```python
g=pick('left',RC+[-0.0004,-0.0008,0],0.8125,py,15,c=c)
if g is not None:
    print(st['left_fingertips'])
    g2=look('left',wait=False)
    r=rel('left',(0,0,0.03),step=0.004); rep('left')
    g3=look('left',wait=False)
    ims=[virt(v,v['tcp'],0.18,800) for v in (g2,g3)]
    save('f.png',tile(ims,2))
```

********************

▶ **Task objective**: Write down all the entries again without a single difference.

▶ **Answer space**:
```python
g=pick('left',RC+[-0.0004,-0.0008,0],0.8125,py,15,c=c)
if g is not None:
    print(st['left_fingertips'])
    g2=look('left',wait=False)
    r=rel('left',(0,0,0.03),step=0.004); rep('left')
    g3=look('left',wait=False)
    ims=[virt(v,v['tcp'],0.18,800) for v in (g2,g3)]
    save('f.png',tile(ims,2))
```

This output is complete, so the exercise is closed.